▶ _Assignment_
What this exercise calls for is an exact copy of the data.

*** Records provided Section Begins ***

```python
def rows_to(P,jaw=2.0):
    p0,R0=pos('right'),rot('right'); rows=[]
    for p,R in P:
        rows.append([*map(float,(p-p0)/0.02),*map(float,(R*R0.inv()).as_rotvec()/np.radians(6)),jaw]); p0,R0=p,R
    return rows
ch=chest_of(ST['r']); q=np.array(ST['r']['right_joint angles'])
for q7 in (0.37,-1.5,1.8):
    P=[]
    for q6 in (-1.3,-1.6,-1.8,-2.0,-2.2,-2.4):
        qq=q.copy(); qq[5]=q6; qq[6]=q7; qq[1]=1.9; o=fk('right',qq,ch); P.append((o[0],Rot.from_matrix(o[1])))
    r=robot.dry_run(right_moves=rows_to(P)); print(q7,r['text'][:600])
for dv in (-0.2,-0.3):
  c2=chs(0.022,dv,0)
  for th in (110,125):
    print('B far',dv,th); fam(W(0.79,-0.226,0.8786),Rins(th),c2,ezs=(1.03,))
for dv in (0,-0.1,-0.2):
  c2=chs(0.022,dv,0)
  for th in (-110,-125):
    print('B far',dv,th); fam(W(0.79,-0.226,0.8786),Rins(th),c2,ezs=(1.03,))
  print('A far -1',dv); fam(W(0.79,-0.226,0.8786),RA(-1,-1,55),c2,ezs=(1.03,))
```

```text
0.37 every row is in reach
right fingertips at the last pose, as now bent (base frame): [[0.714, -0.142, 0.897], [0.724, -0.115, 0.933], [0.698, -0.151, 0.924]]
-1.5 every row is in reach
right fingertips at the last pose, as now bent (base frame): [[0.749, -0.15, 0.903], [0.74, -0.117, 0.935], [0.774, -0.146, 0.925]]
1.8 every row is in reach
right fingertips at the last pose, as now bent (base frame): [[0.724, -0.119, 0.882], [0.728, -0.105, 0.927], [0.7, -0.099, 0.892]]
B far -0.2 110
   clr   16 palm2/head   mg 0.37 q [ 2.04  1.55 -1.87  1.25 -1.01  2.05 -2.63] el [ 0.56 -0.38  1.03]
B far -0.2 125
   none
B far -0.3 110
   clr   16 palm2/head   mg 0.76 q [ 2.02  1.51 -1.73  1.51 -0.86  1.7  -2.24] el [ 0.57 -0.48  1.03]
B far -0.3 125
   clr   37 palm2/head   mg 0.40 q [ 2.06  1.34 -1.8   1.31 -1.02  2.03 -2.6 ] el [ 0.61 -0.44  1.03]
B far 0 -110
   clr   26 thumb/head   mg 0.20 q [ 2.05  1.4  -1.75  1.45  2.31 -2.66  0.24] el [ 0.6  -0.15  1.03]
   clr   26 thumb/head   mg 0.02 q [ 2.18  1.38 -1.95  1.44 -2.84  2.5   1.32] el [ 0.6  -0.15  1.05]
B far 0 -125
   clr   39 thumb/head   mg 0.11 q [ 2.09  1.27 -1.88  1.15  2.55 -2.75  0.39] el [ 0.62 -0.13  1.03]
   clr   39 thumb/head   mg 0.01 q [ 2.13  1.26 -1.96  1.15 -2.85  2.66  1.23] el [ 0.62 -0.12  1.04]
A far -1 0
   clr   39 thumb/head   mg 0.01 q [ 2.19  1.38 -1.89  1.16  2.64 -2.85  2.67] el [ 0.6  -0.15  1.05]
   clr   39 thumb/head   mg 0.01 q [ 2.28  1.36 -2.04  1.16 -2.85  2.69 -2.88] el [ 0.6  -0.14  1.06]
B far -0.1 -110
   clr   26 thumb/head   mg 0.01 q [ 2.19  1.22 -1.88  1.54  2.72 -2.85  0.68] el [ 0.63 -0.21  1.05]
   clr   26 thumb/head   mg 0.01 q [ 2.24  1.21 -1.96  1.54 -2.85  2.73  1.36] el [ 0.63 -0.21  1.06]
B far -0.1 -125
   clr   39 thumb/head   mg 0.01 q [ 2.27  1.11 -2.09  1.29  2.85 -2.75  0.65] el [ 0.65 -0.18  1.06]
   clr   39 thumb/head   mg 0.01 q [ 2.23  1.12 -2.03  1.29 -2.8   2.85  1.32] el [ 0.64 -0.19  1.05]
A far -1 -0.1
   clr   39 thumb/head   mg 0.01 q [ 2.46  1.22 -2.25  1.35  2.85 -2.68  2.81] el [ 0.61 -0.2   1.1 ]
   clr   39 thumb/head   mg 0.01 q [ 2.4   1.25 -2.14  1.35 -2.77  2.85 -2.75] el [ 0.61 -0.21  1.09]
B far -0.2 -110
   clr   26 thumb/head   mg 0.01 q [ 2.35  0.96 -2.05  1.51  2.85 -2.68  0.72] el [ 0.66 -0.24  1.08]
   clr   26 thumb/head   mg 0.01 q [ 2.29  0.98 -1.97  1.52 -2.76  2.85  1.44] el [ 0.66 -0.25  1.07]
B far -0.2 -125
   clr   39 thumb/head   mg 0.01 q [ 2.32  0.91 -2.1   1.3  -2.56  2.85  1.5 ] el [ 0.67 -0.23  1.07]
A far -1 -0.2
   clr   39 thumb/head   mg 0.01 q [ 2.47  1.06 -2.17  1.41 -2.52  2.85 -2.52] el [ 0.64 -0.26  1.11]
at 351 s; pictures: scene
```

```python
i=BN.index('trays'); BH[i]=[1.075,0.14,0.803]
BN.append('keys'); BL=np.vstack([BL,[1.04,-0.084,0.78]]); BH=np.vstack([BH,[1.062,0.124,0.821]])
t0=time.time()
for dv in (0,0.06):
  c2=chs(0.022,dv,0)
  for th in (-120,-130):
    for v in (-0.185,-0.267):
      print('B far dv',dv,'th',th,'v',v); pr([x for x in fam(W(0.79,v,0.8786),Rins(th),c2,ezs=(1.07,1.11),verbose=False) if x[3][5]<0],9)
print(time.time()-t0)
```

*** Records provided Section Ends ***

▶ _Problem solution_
```python
def rows_to(P,jaw=2.0):
    p0,R0=pos('right'),rot('right'); rows=[]
    for p,R in P:
        rows.append([*map(float,(p-p0)/0.02),*map(float,(R*R0.inv()).as_rotvec()/np.radians(6)),jaw]); p0,R0=p,R
    return rows
ch=chest_of(ST['r']); q=np.array(ST['r']['right_joint angles'])
for q7 in (0.37,-1.5,1.8):
    P=[]
    for q6 in (-1.3,-1.6,-1.8,-2.0,-2.2,-2.4):
        qq=q.copy(); qq[5]=q6; qq[6]=q7; qq[1]=1.9; o=fk('right',qq,ch); P.append((o[0],Rot.from_matrix(o[1])))
    r=robot.dry_run(right_moves=rows_to(P)); print(q7,r['text'][:600])
for dv in (-0.2,-0.3):
  c2=chs(0.022,dv,0)
  for th in (110,125):
    print('B far',dv,th); fam(W(0.79,-0.226,0.8786),Rins(th),c2,ezs=(1.03,))
for dv in (0,-0.1,-0.2):
  c2=chs(0.022,dv,0)
  for th in (-110,-125):
    print('B far',dv,th); fam(W(0.79,-0.226,0.8786),Rins(th),c2,ezs=(1.03,))
  print('A far -1',dv); fam(W(0.79,-0.226,0.8786),RA(-1,-1,55),c2,ezs=(1.03,))
```

```text
0.37 every row is in reach
right fingertips at the last pose, as now bent (base frame): [[0.714, -0.142, 0.897], [0.724, -0.115, 0.933], [0.698, -0.151, 0.924]]
-1.5 every row is in reach
right fingertips at the last pose, as now bent (base frame): [[0.749, -0.15, 0.903], [0.74, -0.117, 0.935], [0.774, -0.146, 0.925]]
1.8 every row is in reach
right fingertips at the last pose, as now bent (base frame): [[0.724, -0.119, 0.882], [0.728, -0.105, 0.927], [0.7, -0.099, 0.892]]
B far -0.2 110
   clr   16 palm2/head   mg 0.37 q [ 2.04  1.55 -1.87  1.25 -1.01  2.05 -2.63] el [ 0.56 -0.38  1.03]
B far -0.2 125
   none
B far -0.3 110
   clr   16 palm2/head   mg 0.76 q [ 2.02  1.51 -1.73  1.51 -0.86  1.7  -2.24] el [ 0.57 -0.48  1.03]
B far -0.3 125
   clr   37 palm2/head   mg 0.40 q [ 2.06  1.34 -1.8   1.31 -1.02  2.03 -2.6 ] el [ 0.61 -0.44  1.03]
B far 0 -110
   clr   26 thumb/head   mg 0.20 q [ 2.05  1.4  -1.75  1.45  2.31 -2.66  0.24] el [ 0.6  -0.15  1.03]
   clr   26 thumb/head   mg 0.02 q [ 2.18  1.38 -1.95  1.44 -2.84  2.5   1.32] el [ 0.6  -0.15  1.05]
B far 0 -125
   clr   39 thumb/head   mg 0.11 q [ 2.09  1.27 -1.88  1.15  2.55 -2.75  0.39] el [ 0.62 -0.13  1.03]
   clr   39 thumb/head   mg 0.01 q [ 2.13  1.26 -1.96  1.15 -2.85  2.66  1.23] el [ 0.62 -0.12  1.04]
A far -1 0
   clr   39 thumb/head   mg 0.01 q [ 2.19  1.38 -1.89  1.16  2.64 -2.85  2.67] el [ 0.6  -0.15  1.05]
   clr   39 thumb/head   mg 0.01 q [ 2.28  1.36 -2.04  1.16 -2.85  2.69 -2.88] el [ 0.6  -0.14  1.06]
B far -0.1 -110
   clr   26 thumb/head   mg 0.01 q [ 2.19  1.22 -1.88  1.54  2.72 -2.85  0.68] el [ 0.63 -0.21  1.05]
   clr   26 thumb/head   mg 0.01 q [ 2.24  1.21 -1.96  1.54 -2.85  2.73  1.36] el [ 0.63 -0.21  1.06]
B far -0.1 -125
   clr   39 thumb/head   mg 0.01 q [ 2.27  1.11 -2.09  1.29  2.85 -2.75  0.65] el [ 0.65 -0.18  1.06]
   clr   39 thumb/head   mg 0.01 q [ 2.23  1.12 -2.03  1.29 -2.8   2.85  1.32] el [ 0.64 -0.19  1.05]
A far -1 -0.1
   clr   39 thumb/head   mg 0.01 q [ 2.46  1.22 -2.25  1.35  2.85 -2.68  2.81] el [ 0.61 -0.2   1.1 ]
   clr   39 thumb/head   mg 0.01 q [ 2.4   1.25 -2.14  1.35 -2.77  2.85 -2.75] el [ 0.61 -0.21  1.09]
B far -0.2 -110
   clr   26 thumb/head   mg 0.01 q [ 2.35  0.96 -2.05  1.51  2.85 -2.68  0.72] el [ 0.66 -0.24  1.08]
   clr   26 thumb/head   mg 0.01 q [ 2.29  0.98 -1.97  1.52 -2.76  2.85  1.44] el [ 0.66 -0.25  1.07]
B far -0.2 -125
   clr   39 thumb/head   mg 0.01 q [ 2.32  0.91 -2.1   1.3  -2.56  2.85  1.5 ] el [ 0.67 -0.23  1.07]
A far -1 -0.2
   clr   39 thumb/head   mg 0.01 q [ 2.47  1.06 -2.17  1.41 -2.52  2.85 -2.52] el [ 0.64 -0.26  1.11]
at 351 s; pictures: scene
```

```python
i=BN.index('trays'); BH[i]=[1.075,0.14,0.803]
BN.append('keys'); BL=np.vstack([BL,[1.04,-0.084,0.78]]); BH=np.vstack([BH,[1.062,0.124,0.821]])
t0=time.time()
for dv in (0,0.06):
  c2=chs(0.022,dv,0)
  for th in (-120,-130):
    for v in (-0.185,-0.267):
      print('B far dv',dv,'th',th,'v',v); pr([x for x in fam(W(0.79,v,0.8786),Rins(th),c2,ezs=(1.07,1.11),verbose=False) if x[3][5]<0],9)
print(time.time()-t0)
```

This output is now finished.